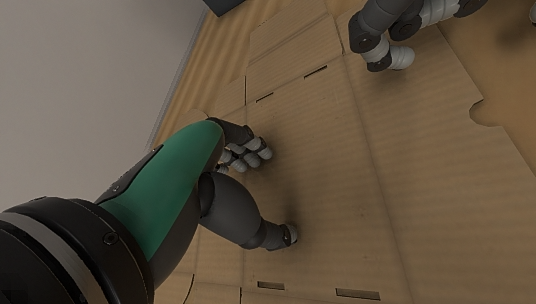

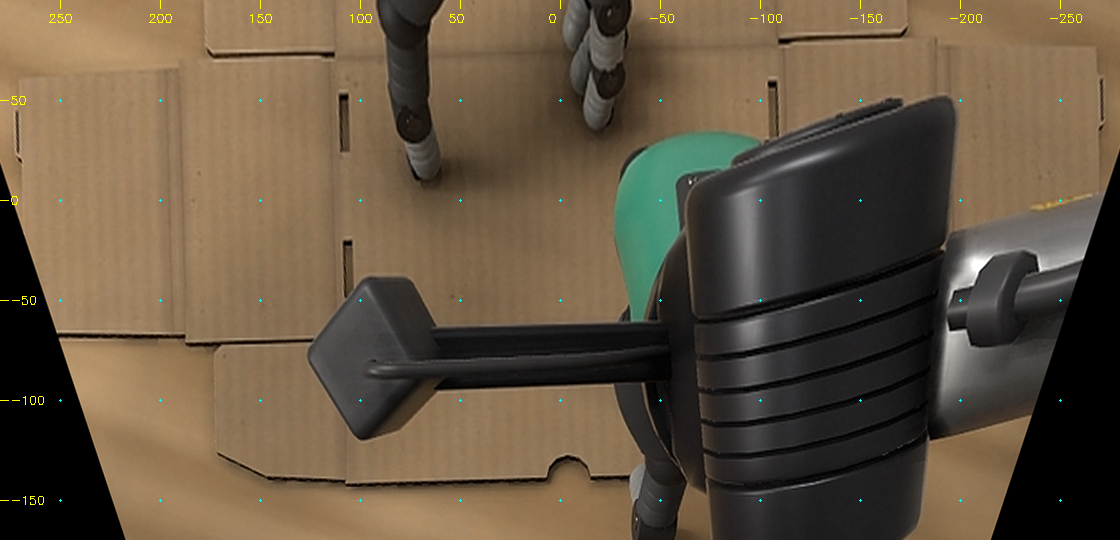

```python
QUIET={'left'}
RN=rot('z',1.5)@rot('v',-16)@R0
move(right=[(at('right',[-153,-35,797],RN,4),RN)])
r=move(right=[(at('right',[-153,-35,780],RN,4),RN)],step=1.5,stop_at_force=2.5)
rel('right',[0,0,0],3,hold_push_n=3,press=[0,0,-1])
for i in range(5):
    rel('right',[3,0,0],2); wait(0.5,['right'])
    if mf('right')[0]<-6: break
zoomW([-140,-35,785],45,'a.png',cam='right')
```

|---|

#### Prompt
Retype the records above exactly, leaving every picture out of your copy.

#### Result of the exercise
```python
QUIET={'left'}
RN=rot('z',1.5)@rot('v',-16)@R0
move(right=[(at('right',[-153,-35,797],RN,4),RN)])
r=move(right=[(at('right',[-153,-35,780],RN,4),RN)],step=1.5,stop_at_force=2.5)
rel('right',[0,0,0],3,hold_push_n=3,press=[0,0,-1])
for i in range(5):
    rel('right',[3,0,0],2); wait(0.5,['right'])
    if mf('right')[0]<-6: break
zoomW([-140,-35,785],45,'a.png',cam='right')
```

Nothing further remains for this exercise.